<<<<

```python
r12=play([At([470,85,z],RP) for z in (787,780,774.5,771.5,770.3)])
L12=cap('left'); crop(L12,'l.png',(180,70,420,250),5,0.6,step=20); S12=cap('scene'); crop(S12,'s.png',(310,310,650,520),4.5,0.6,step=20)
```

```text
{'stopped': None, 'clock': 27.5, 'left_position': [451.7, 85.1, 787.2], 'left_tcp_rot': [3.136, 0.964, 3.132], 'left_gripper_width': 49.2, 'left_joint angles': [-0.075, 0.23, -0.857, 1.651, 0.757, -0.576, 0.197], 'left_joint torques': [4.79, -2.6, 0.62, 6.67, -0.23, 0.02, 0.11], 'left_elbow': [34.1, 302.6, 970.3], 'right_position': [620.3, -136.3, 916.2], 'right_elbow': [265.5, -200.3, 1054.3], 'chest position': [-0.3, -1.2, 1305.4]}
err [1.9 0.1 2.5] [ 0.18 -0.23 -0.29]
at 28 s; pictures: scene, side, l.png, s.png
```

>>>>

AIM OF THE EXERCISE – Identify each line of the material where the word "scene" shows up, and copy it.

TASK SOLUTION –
L12=cap('left'); crop(L12,'l.png',(180,70,420,250),5,0.6,step=20); S12=cap('scene'); crop(S12,'s.png',(310,310,650,520),4.5,0.6,step=20)
at 28 s; pictures: scene, side, l.png, s.png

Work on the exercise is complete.